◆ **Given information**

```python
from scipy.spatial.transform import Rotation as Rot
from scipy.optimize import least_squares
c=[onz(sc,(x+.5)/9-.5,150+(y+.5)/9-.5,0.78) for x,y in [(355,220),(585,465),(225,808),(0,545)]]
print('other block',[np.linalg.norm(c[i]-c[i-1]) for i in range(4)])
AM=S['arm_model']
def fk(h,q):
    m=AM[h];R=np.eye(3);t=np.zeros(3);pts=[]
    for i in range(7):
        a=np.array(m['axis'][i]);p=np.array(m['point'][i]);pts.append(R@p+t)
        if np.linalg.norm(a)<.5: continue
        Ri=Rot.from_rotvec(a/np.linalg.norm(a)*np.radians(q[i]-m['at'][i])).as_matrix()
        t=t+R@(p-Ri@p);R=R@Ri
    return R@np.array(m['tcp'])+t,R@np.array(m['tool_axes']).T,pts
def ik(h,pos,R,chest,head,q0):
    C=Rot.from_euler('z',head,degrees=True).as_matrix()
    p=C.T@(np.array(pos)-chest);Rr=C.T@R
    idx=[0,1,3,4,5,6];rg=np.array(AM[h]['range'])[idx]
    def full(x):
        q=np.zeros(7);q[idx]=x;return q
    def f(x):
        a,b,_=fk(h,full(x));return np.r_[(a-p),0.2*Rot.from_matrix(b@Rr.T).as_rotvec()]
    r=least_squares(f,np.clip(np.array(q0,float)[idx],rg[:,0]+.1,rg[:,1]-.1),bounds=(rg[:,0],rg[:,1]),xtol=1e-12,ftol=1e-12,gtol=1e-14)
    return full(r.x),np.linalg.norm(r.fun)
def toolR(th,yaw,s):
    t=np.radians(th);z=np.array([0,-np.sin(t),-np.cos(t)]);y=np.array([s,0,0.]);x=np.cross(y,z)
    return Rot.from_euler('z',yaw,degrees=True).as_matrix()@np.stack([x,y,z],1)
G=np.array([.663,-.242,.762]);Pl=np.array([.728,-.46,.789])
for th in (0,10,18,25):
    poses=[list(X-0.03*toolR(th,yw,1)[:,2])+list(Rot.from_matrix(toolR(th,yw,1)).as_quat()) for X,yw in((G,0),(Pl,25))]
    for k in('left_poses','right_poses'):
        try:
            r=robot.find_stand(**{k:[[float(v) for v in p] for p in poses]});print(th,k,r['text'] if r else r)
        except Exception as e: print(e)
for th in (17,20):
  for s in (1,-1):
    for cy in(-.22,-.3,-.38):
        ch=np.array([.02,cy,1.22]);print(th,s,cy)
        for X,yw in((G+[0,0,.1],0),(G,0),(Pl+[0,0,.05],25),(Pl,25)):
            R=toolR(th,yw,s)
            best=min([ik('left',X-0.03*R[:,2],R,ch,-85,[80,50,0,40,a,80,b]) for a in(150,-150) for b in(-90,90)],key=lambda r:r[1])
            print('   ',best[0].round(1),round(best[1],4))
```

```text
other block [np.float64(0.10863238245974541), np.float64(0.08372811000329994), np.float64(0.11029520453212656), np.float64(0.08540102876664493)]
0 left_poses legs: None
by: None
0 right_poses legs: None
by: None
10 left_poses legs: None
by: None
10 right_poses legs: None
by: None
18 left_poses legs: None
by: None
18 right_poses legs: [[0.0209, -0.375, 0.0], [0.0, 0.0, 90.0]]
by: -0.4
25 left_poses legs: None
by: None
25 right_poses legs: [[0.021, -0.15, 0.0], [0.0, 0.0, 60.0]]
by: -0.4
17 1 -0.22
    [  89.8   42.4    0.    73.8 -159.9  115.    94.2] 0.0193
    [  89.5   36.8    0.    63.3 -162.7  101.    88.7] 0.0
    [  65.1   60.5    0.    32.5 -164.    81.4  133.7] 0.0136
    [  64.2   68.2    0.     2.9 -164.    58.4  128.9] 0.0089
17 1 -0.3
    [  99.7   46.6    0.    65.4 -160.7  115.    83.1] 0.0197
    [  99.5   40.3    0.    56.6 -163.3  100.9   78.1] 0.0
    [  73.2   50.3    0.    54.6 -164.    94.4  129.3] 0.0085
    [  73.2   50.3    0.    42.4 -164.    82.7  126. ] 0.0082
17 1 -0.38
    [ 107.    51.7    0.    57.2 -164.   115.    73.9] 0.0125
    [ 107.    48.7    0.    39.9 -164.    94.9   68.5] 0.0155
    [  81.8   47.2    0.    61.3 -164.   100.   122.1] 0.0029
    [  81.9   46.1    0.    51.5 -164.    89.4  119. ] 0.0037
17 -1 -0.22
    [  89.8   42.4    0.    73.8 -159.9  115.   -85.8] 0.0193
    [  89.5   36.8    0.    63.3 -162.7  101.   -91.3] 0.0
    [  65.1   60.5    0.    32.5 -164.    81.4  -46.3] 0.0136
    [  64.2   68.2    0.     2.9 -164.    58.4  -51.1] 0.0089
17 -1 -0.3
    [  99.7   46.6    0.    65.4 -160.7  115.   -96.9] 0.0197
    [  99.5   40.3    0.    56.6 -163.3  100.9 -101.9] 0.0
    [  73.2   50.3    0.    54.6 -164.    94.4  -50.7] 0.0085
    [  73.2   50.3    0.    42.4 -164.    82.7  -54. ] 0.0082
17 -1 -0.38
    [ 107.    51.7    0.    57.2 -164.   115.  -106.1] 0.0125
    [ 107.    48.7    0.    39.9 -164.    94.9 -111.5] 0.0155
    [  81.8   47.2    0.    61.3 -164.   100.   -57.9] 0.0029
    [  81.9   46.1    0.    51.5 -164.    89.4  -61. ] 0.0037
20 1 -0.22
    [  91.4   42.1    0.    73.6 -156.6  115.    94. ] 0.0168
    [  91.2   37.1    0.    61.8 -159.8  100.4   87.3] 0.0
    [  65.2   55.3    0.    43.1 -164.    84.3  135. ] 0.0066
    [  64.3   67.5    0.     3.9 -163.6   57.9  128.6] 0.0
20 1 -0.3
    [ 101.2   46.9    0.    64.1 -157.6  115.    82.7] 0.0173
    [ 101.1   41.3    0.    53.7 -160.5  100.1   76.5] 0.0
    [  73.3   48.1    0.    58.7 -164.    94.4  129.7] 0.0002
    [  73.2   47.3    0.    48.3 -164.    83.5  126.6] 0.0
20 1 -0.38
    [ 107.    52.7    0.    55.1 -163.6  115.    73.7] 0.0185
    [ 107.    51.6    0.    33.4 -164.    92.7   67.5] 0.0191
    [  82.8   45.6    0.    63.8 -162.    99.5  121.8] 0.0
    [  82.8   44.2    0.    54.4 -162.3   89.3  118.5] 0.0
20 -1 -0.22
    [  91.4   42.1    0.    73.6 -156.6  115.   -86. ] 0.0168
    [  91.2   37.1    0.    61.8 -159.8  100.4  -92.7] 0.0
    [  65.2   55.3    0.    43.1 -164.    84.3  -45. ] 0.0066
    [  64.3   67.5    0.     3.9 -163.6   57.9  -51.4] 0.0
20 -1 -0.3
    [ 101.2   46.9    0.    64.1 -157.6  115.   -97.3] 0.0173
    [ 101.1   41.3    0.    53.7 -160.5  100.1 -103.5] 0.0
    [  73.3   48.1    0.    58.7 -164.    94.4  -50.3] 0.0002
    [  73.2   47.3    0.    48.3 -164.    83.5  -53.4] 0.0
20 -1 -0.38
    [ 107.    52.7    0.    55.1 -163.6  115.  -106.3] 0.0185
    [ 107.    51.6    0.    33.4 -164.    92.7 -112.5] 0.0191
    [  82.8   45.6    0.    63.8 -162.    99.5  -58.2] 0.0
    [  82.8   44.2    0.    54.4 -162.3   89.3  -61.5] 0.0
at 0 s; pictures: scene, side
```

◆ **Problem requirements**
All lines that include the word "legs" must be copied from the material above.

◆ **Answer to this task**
0 left_poses legs: None
0 right_poses legs: None
10 left_poses legs: None
10 right_poses legs: None
18 left_poses legs: None
18 right_poses legs: [[0.0209, -0.375, 0.0], [0.0, 0.0, 90.0]]
25 left_poses legs: None
25 right_poses legs: [[0.021, -0.15, 0.0], [0.0, 0.0, 60.0]]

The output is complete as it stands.